Now, the cold, wet and gray of winter is normally the worst time of the year for me, but lately, I have noticed a more positive attitude, an increase in energy and better sleeping patterns with less reliance on alcohol to get to sleep. One thing which I think might have aided the mood shift, was the fitment of full spectrum light bulbs, daylight bulbs in lieu of just light bulbs. The other thing that I believe has helped, is my family, they at last understanding how to motivate me.




kalikshama -> RE: Coming alive ? (2/2/2011 11:59:32 AM)

Ah, mold. I worked in a building with toxic mold for two years and had all kinds of symptoms that were misdiagnosed til we finally made the mold connection. They all went away when I stopped working there.

So if in fact YOUR symptoms and prescriptions were actually due to mold then of course you should stop taking unnecessary medication. It's best to taper off under medical supervision but gradually decreasing a dose is really not that complicated.
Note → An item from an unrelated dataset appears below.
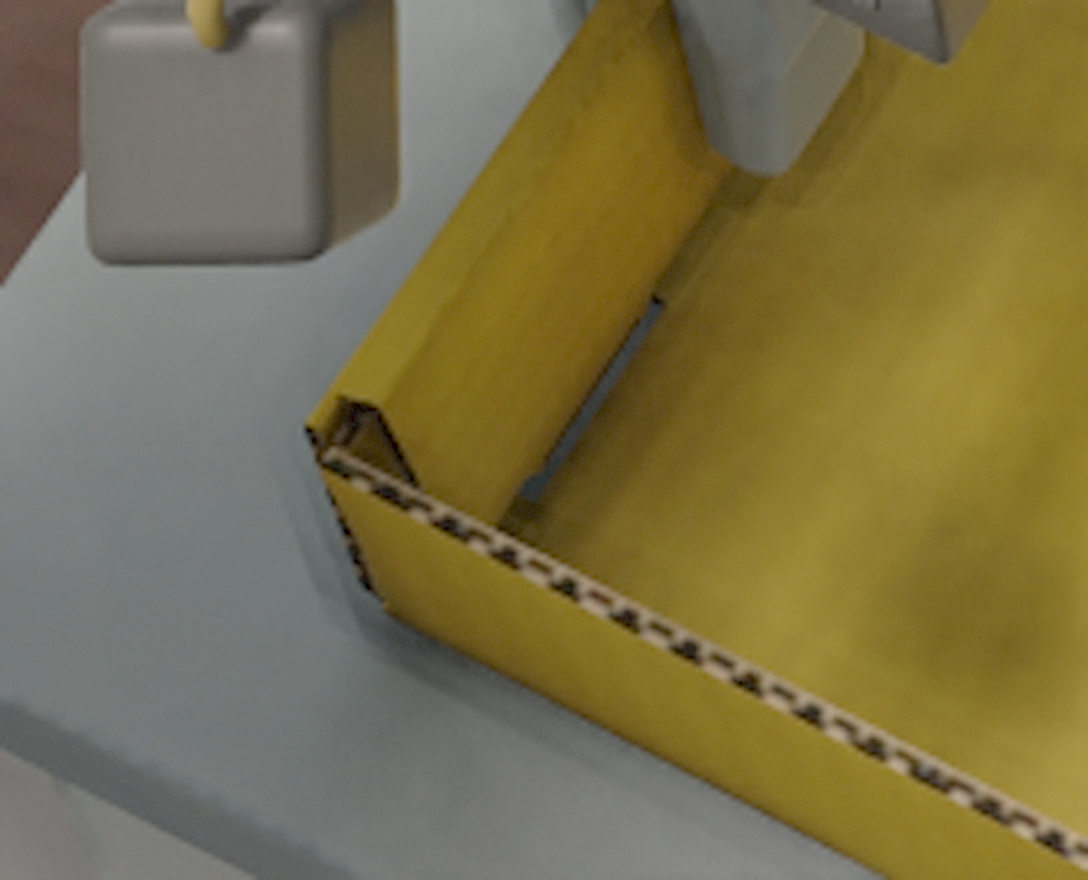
Decreased sex drive is a listed side effect of Celexa: http://www.rxlist.com/celexa-drug-patient.htm#sideeffects

So less Celexa can = more sex drive.

I had more vivid dreams when I stopped taking Welbutrin (by tapering down, on my own).







Aneirin -> RE: Coming alive ? (2/2/2011 12:11:44 PM)

The only downside of coming off the meds, is the sex drive, for I remember what it was like before the meds, it seemed like permanent horn.




DesFIP -> RE: Coming alive ? (2/2/2011 2:31:51 PM)

If it's seasonal depression, then you need to start taking 5000 IUs of Vitamin D III daily.

What you complain about as a result of the medication is something that I found was alleviated when I was put on a higher dose. When I got to an optimal level I had a huge rush of energy. It was while undermedicated that I was in the blahs.